Incorporating a human checkpoint requires skill level assessment. For the system's operation to adapt, it's essential to understand, for instance, what percentage of lawyers are capable of working with an algorithmic type of governance. If the deployed system is expected to interact with people, the list of working skills will also include the ability to work with smart contracts, or at least a basic understanding of how these tools function. Subsequently, an interface will need to be created, and specialists will have to be trained to use it. This interface should be standardized for a series of operations to simplify its use in the future.
Blockchain Technology: A Double-Edged Sword for Security
Smart contracts are susceptible to hacking, and the move towards full or partial algorithmization necessitates the establishment of regulatory bodies to oversee cyberspace surrounding government data. This issue commonly affects DeFi, P2E, and GameFi projects, with 17 significant breaches occurring between 2021 and 2022, leading to losses of $600 million. Algorithmic errors can infringe upon individual rights and freedoms. Complete automation still demands human oversight and corrective intervention.
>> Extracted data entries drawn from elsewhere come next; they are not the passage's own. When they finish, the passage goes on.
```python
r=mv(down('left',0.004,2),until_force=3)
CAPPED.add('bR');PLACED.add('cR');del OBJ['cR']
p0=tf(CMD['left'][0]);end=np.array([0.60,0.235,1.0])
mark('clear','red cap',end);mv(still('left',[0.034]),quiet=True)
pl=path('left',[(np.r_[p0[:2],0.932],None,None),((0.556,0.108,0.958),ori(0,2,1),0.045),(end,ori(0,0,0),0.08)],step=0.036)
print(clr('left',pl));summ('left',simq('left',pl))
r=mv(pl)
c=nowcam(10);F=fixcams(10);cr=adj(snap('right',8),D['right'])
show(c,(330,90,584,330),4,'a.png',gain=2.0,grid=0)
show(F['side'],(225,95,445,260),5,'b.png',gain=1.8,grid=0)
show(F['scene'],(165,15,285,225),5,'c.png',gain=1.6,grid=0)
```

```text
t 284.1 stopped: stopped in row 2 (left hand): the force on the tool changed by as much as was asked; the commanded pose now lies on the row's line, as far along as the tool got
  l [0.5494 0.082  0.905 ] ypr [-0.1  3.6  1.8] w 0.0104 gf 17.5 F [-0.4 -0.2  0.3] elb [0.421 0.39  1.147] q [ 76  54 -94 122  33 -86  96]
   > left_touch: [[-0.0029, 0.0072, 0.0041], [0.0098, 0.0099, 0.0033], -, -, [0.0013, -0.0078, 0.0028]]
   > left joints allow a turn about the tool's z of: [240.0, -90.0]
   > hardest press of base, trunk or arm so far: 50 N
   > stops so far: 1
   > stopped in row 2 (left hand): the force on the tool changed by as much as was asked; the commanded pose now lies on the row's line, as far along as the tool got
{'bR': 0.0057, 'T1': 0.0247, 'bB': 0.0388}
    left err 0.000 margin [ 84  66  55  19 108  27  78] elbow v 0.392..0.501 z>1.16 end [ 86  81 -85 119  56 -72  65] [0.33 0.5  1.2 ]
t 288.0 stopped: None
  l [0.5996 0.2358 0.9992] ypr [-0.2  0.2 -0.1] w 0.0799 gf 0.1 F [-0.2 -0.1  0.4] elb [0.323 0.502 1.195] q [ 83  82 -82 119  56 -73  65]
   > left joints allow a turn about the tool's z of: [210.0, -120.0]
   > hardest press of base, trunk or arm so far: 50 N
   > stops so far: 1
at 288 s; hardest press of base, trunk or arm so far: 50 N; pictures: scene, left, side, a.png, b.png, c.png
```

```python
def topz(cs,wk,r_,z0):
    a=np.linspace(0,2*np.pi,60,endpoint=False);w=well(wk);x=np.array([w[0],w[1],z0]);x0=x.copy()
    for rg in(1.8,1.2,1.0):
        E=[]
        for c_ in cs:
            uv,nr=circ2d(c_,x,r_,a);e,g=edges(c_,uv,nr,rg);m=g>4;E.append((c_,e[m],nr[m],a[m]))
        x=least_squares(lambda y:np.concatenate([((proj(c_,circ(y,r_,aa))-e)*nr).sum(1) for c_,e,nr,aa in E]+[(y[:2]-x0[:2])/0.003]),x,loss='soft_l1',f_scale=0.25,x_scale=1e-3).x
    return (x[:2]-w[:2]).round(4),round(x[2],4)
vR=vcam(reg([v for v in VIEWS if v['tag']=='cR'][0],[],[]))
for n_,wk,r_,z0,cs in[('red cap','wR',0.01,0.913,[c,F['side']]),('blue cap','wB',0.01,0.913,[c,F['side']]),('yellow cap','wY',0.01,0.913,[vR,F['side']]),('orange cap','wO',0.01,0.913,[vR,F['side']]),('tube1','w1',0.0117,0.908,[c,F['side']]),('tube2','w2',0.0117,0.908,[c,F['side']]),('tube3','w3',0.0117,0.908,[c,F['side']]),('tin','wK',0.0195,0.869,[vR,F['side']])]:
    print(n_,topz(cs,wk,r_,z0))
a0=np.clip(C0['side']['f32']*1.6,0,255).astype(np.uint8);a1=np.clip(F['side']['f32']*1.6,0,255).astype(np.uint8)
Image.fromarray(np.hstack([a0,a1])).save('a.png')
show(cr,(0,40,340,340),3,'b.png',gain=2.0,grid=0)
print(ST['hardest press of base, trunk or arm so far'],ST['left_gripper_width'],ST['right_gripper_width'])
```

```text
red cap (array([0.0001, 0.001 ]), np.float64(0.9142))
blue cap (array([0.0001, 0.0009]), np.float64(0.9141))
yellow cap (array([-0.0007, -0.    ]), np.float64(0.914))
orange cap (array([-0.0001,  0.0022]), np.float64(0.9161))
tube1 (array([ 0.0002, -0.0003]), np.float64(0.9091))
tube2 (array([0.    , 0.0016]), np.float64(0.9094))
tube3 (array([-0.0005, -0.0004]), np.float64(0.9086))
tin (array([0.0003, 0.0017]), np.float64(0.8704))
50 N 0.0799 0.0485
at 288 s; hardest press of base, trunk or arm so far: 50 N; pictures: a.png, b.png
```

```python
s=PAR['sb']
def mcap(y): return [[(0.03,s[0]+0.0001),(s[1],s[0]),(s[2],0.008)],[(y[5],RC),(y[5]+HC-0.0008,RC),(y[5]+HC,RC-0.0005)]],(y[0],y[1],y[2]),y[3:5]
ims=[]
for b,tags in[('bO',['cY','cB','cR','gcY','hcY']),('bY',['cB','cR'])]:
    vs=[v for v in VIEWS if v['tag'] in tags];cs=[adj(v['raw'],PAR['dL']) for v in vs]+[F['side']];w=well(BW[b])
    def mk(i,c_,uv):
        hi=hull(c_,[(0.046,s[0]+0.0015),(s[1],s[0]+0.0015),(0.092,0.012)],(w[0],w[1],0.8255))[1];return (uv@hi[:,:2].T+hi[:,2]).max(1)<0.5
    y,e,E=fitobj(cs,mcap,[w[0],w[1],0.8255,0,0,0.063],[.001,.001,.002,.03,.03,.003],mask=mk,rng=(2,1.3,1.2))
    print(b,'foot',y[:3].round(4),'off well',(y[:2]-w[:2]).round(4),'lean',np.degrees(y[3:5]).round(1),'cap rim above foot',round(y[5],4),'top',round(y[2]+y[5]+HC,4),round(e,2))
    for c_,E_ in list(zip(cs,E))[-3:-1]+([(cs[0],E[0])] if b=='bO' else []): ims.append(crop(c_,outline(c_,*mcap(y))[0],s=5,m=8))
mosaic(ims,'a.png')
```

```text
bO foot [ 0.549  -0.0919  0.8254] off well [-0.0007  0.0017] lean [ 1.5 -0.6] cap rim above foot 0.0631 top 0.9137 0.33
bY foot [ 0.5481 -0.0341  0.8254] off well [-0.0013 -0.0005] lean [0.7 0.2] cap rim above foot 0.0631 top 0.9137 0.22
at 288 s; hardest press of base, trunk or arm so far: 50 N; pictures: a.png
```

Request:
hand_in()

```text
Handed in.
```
Would Hacking a Government Smart Contract Constitute a Crime?
At its core, the idea of an "algorithmic government" reduces to lines of code. Hacking this code for profit should undoubtedly be considered a legal violation. Specifically, it should be treated as a breach of law, as the perpetrator may aim to alter the contract's functionality to gain unauthorized access. A potential solution involves isolating decision-making clusters by tokenizing their foundational functions, ensuring they remain part of the overall blockchain yet are isolated to safeguard data.
The Challenges of Automating Laws Through Smart Contracts | Source: GNCrypto.News
The Need for a New Class of Specialists
This necessitates managers and developers dedicated to sustaining algorithm operations at the software level. The question arises: how should they be integrated, and how will they interact with other participants in the system, such as diplomats, lawmakers, judges, lawyers, etc.? Practically, such an entity's role should be limited to maintaining code functionality and developing new algorithmic solutions. However, in terms of overall system maintenance within a HITL architecture, this body will also need executive authority.
Tokenizing Social Consensuses Increases Hack Risks
Issuing tokens to cement decisions, signify political will, or uphold existing resolutions will transform cyberspace into an additional battleground for influence and protection. Evolutionarily, a confrontation between two algocratic states operating on blockchain-based smart contracts might devolve into a series of hacks. Yet, such actions could have far more devastating consequences if a city's operations and its infrastructure depend on code strings.
Is сreating a "powder keg" with smart contracts wise? On one hand, automation can simplify lives; on the other, it can introduce unbearable complexity. Like any issue, finding a balance is crucial.